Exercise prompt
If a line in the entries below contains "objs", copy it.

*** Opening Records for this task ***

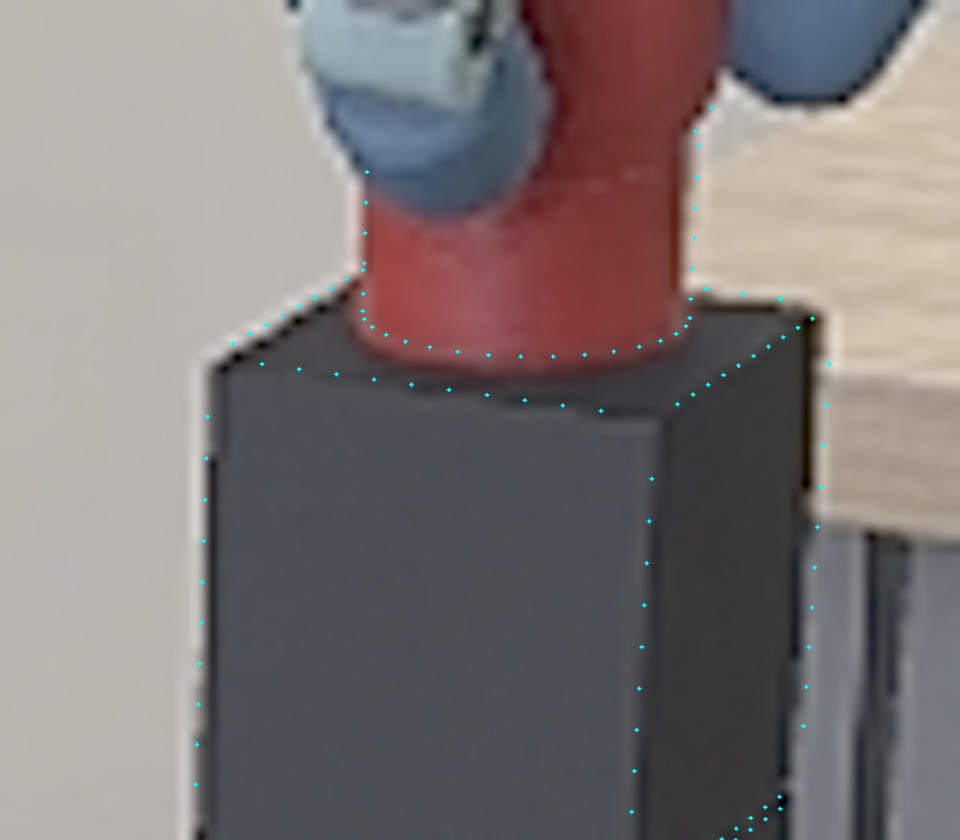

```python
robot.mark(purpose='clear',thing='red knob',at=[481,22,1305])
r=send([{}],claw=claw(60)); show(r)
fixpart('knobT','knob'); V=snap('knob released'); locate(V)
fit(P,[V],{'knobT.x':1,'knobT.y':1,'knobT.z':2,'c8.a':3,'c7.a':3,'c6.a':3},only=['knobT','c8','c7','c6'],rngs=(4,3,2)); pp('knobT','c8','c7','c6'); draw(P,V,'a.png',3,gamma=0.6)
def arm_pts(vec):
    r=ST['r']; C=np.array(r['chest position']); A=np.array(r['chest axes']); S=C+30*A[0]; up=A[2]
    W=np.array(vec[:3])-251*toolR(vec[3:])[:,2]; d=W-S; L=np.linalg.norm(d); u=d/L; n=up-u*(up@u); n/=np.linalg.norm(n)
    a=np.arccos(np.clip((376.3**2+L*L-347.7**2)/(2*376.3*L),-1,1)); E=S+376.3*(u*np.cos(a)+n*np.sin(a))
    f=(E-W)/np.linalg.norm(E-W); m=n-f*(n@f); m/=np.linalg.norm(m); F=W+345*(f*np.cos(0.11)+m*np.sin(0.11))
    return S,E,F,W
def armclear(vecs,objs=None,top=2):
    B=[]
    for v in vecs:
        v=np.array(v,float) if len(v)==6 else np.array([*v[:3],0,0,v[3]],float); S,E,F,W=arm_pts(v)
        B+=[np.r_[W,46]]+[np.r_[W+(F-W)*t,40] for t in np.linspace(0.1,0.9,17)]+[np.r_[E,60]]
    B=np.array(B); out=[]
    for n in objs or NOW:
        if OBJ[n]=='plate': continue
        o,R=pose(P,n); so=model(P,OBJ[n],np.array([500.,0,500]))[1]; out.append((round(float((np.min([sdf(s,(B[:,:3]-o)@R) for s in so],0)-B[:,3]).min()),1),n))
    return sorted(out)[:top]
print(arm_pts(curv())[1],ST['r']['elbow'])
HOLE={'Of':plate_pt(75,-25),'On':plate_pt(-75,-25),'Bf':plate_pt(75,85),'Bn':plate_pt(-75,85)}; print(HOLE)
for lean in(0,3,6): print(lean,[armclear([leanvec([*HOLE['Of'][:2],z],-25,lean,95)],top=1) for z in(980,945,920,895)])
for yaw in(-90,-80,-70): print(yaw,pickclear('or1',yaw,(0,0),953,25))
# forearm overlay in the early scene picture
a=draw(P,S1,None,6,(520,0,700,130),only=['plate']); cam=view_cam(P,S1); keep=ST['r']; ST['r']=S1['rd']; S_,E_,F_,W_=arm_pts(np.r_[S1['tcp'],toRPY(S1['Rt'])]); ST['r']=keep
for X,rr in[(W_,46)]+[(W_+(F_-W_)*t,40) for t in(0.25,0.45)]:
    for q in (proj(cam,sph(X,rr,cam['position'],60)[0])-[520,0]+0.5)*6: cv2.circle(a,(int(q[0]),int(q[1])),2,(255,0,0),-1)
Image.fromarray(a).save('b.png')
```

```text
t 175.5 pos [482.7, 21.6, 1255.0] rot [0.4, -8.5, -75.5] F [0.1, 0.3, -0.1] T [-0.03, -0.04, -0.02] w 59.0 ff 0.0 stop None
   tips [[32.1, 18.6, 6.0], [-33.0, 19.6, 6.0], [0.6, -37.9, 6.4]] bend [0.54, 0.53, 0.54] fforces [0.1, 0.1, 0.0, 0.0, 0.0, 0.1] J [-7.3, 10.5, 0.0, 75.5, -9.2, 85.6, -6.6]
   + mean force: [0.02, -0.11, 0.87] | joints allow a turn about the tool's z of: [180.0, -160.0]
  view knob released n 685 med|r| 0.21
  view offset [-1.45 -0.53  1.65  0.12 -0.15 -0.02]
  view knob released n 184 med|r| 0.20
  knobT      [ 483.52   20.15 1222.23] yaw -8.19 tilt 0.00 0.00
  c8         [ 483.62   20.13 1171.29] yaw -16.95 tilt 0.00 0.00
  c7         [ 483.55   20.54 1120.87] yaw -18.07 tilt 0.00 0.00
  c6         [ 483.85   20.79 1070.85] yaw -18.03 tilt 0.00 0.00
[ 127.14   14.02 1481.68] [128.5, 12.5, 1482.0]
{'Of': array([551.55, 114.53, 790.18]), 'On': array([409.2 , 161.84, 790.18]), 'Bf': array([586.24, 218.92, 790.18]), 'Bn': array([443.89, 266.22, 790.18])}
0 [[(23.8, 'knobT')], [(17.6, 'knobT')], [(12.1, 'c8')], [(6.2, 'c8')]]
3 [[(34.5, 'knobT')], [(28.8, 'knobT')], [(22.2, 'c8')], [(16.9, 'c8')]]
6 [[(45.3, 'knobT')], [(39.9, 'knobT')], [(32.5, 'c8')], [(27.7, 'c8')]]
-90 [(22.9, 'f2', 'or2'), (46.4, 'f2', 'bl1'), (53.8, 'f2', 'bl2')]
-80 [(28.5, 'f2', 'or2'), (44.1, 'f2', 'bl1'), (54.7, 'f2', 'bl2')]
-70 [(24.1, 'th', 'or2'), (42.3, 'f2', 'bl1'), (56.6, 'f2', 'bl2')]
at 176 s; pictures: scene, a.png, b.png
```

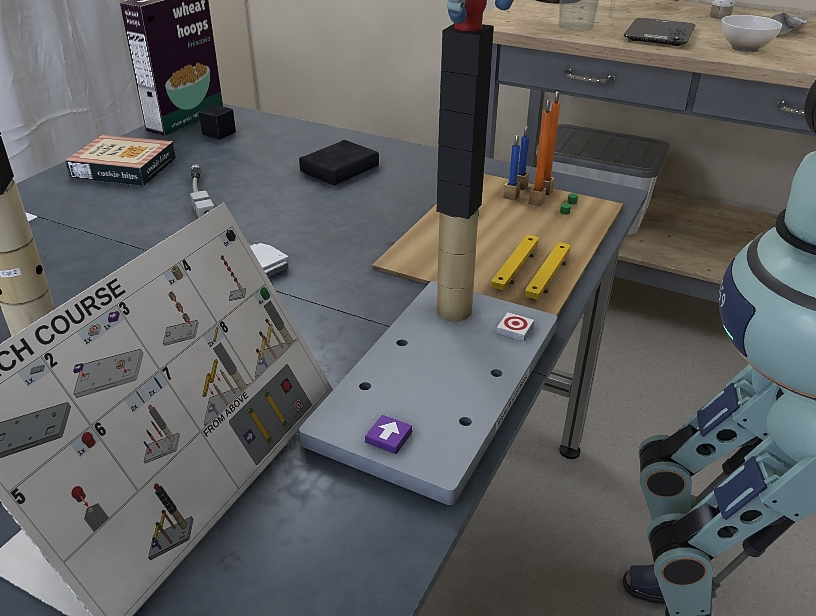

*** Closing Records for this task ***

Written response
def armclear(vecs,objs=None,top=2):
    for n in objs or NOW:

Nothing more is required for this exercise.